How to Become the Great Lover of Your Life

The following is a guest post by Dr. Shannon Gulbranson.

Are you a great lover of yourself? Of your life? Of your life’s work?

If not, then why not? Why not now?

The first step to take in becoming the great lover of your life is to clearly and courageously define your desires— especially the ones you’re most passionate about.

Often, we play the subtle and many times unconscious role of the damsel in distress in our lives, not realizing that this role is that of a victim and is intensely destructive to our power, passion and all possibility.

Life can quickly become a pit or prison instead of a palace and happily ever after.

When was the last time you felt fully engaged in your life? What would loving your life and your life’s work look and feel like for you? Would you be willing to redefine loving your life and how you see it?

My life changed when I stopped telling a “poor me” story and instead told my story from the perspective of the writer, not a character. I no longer chose to be the damsel in distress, while pretending to play the part of the powerful leading lady. Instead, I became the leading lady in my own story, while living a new role of love, life, lessons and legacy. This new storyteller no longer pretends to be anything that she is not, nor does she tell a story that she doesn’t choose to live.

Now that’s a love story, filled with a romantic adventure in healing!

I started to live this new story by beginning the journey of dating myself well many years ago.
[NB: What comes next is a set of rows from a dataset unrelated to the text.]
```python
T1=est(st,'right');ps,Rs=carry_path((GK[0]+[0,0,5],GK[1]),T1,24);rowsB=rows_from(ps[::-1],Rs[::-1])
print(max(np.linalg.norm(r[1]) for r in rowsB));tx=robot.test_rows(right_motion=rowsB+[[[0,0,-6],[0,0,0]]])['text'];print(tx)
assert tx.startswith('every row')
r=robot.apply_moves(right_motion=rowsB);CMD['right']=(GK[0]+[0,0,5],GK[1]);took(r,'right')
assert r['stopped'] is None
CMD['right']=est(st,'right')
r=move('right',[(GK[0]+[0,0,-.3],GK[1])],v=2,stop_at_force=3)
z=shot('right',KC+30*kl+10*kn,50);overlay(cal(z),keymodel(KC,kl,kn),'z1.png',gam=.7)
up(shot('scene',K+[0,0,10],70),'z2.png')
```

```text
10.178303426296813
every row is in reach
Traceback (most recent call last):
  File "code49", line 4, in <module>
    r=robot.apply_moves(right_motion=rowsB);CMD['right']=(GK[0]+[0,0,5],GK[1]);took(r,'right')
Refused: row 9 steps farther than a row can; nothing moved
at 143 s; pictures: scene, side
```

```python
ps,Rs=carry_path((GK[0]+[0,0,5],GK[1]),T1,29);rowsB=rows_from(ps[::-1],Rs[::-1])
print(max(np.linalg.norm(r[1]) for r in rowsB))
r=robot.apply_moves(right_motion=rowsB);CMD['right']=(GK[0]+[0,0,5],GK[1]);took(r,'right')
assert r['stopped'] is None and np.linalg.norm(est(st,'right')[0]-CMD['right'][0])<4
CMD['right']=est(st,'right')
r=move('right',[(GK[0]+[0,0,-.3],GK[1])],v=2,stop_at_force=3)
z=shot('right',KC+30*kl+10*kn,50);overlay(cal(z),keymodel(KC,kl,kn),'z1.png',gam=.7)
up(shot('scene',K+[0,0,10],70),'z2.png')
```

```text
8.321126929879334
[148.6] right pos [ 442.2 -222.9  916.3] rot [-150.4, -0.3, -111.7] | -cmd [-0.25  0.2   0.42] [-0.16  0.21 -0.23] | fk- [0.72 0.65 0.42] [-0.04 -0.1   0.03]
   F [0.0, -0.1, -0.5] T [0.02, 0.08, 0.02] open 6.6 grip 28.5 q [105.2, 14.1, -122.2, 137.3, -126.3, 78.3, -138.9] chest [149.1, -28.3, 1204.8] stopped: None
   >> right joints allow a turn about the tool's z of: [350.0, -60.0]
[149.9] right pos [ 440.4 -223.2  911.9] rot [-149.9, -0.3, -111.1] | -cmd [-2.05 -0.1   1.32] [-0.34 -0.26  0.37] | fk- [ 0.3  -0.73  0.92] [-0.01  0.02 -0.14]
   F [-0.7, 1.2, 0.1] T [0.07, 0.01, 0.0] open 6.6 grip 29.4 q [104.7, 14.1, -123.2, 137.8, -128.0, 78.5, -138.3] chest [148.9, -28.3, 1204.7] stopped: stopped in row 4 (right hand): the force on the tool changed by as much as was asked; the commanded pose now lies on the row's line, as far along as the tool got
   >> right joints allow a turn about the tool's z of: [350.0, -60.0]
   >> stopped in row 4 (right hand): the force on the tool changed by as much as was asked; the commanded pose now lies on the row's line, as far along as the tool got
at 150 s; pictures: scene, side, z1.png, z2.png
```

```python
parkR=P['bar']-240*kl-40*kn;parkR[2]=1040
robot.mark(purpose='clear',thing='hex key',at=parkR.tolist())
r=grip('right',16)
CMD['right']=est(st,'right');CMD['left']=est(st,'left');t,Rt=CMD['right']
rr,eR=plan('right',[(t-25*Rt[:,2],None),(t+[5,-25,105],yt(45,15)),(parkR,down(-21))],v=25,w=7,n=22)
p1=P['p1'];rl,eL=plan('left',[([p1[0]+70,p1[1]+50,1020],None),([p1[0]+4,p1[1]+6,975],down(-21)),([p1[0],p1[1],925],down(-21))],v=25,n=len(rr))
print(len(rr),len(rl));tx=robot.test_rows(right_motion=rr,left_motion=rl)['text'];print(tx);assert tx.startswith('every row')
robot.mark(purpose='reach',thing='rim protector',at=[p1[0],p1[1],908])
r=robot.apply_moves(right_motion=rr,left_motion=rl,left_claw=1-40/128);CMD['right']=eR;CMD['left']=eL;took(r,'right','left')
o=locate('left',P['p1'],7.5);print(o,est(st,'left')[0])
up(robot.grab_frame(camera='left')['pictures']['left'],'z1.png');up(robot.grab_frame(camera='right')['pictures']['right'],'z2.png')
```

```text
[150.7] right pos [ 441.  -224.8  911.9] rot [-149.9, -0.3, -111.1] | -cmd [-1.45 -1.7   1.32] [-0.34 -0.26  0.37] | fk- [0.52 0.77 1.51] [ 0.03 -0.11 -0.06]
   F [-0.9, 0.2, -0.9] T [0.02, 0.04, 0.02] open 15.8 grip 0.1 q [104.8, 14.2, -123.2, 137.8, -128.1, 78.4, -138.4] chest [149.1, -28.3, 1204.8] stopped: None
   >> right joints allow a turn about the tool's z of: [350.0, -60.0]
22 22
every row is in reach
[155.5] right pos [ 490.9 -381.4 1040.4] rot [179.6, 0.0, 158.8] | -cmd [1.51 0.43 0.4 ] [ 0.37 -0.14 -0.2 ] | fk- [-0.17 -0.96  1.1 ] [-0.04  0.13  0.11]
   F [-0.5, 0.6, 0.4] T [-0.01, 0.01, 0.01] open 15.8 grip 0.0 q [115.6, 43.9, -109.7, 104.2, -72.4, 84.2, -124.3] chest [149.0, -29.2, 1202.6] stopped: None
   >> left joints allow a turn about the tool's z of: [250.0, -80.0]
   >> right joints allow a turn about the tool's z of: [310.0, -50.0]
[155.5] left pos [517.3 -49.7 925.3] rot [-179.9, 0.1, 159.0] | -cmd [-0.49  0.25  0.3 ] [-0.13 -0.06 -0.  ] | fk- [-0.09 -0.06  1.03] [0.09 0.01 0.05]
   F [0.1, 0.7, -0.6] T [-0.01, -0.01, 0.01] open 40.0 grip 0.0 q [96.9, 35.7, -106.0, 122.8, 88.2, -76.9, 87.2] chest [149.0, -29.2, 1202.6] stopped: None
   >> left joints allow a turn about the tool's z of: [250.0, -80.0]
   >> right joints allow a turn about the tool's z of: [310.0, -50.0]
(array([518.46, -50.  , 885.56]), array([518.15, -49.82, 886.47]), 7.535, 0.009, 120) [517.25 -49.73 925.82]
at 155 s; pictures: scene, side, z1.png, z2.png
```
You can too!

To uncover your desires, it’s important to identify the specific syndromes that cover up the real you— your desires, heart and soul. They are merely symptoms of a greater cause and they affect almost every woman at some point in her life. This is especially true if she has bought into the cultural model that perpetuates the “Cinderella syndrome,” which can end up leaving her disappointed, disengaged and possibly divorced.

Thus, progressing to the “disengagement syndrome”, which often leads to the “poor me syndrome.” And all this only after speeding through the “superwoman syndrome” that leaves her feeling broken, exhausted and often broke— physically, emotionally and financially.

From my own experience, trials and triumphs, the only cure for these seemingly incurable syndromes is truth that cures from within. Yes, it’s possible. However, in order to heal, we must feel it. Ouch!

This truth will help you rewrite your “poor me” story and replace it with your “rich me” story of truth. It will allow you to love and live uncovered, unafraid, unashamed, unapologetic and unconditionally loved.

That’s a lifelong love affair that I like to call “womancing yourself.”